Example 5 In the same manner as in Example 1, rayon cotton (2.5D × 51 m)
1.65% of copper was contained in m). This copper-containing rayon cotton was treated in an aqueous solution containing a metal ion shedding inhibitor shown in Table 6 to obtain a product. Next, this product was subjected to 20 repeated washing tests, and then the copper content in the product was measured. Table 6 shows the results. The contents of the symbols shown in the table are as follows.

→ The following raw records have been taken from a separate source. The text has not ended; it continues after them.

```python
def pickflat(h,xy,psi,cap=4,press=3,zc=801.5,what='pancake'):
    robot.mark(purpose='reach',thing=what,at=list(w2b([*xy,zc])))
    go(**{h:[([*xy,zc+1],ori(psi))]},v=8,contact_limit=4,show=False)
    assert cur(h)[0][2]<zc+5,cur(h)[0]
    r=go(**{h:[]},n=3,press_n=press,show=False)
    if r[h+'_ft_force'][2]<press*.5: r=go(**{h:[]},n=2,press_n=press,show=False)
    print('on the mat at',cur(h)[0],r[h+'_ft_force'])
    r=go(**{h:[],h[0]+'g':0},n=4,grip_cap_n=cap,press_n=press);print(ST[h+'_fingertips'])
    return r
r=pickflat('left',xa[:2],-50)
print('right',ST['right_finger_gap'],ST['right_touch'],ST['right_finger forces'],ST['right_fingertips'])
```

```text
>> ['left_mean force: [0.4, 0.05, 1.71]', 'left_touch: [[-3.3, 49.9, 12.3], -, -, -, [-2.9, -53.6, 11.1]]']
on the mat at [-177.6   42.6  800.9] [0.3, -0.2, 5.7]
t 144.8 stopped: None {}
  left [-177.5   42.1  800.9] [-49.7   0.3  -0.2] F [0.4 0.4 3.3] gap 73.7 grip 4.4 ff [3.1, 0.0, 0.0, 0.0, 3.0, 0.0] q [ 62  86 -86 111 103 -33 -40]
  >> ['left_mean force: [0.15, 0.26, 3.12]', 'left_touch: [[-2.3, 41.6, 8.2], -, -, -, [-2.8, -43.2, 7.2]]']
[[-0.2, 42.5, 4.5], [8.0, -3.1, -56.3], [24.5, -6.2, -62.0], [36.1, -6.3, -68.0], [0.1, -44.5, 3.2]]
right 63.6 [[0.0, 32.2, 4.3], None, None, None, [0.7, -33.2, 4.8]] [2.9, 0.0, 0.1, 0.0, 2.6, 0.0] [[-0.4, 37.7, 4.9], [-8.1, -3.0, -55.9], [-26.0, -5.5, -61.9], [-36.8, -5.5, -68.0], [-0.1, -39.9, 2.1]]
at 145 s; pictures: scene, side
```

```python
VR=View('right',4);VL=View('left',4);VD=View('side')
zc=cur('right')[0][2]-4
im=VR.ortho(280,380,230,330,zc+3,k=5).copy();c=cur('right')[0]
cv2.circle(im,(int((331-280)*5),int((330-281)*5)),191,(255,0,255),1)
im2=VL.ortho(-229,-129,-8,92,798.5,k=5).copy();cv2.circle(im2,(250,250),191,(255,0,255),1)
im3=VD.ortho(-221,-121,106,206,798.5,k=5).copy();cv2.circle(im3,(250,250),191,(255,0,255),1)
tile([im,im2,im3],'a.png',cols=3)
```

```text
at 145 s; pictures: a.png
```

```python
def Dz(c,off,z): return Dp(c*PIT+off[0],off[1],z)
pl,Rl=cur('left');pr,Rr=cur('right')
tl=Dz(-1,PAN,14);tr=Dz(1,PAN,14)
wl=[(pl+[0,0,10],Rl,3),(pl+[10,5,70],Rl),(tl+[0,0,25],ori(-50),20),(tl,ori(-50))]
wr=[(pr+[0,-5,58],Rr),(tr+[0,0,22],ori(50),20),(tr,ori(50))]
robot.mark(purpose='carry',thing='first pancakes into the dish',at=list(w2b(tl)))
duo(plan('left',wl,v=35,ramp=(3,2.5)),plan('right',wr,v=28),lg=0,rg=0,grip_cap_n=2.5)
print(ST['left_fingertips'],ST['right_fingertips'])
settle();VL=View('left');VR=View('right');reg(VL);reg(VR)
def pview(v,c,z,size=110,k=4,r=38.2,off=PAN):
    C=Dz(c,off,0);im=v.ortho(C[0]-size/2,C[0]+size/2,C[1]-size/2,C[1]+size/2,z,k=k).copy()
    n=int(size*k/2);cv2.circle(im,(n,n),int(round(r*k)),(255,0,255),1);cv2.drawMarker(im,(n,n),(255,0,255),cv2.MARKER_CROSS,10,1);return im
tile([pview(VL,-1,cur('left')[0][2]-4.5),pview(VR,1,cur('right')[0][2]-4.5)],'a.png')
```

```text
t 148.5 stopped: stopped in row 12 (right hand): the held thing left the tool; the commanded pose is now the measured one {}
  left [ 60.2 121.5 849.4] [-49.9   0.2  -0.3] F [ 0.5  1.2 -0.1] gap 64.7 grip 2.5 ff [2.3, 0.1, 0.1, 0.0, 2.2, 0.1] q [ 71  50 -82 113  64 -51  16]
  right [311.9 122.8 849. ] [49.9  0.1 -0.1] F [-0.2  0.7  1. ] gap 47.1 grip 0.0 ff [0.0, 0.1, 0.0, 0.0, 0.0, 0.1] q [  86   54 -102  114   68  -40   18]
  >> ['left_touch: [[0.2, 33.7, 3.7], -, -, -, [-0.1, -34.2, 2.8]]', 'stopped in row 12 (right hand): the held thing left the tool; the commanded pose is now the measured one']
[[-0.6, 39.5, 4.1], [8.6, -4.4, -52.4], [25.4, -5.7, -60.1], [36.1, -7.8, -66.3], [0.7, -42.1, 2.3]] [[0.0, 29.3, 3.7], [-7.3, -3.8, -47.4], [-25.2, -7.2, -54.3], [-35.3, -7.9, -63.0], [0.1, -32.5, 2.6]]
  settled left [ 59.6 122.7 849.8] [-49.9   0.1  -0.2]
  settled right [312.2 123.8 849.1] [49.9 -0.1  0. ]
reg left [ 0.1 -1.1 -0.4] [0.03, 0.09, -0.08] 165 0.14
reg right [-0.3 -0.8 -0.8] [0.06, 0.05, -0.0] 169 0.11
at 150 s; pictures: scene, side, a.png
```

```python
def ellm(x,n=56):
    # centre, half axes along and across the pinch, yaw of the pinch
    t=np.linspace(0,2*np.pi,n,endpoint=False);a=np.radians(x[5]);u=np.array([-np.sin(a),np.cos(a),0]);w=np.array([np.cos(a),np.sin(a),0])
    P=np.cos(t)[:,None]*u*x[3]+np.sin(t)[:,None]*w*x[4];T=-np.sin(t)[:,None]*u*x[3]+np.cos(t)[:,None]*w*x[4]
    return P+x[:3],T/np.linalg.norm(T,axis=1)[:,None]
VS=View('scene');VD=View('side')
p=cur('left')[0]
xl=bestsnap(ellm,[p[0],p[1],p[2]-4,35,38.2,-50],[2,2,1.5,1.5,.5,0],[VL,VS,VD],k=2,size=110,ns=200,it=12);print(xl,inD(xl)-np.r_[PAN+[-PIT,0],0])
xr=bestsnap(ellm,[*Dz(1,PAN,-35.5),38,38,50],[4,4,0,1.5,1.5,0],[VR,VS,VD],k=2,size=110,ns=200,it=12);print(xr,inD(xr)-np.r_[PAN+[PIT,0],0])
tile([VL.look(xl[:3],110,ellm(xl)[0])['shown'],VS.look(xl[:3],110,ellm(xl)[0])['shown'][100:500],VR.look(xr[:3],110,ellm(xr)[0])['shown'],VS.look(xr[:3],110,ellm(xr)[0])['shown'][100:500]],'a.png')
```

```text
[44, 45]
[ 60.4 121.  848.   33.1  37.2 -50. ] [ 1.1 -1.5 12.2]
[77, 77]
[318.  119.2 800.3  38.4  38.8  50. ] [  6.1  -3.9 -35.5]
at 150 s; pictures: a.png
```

BNTA: 1,2,3- benzotriazole BHTAP: 2,2- bis-hydroxymethyl butanol - tris [3- (1-Ajirijiniiru)] propionate MEPMS: 3-mercapto pyromellitic pills silane

Claims (2)

[Claims] 1. An organic fiber containing a metal-containing carboxyl group represented by the general formula: —COOM (wherein M represents a metal ion), (i) a benzotriazole compound, (ii) an imine ring-containing compound, (Iii) Triazine thiol compound and (iv) Metal ion-containing organic material having excellent durability, which is formed by combining at least one compound selected from silane coupling agents containing amino group, mercapto group or quaternary ammonium salt group fiber. 2. An organic fiber containing a metal-containing carboxyl group represented by the general formula: —COOM (wherein M represents a metal ion), (i) a benzotriazole compound, (ii) an imine ring-containing compound, (Iii) Contact with a solution containing a triazine thiol compound and (iv) at least one compound selected from an amino group, a mercapto group or a quaternary ammonium salt group-containing silane coupling agent. An excellent method for producing an organic fiber containing metal ions.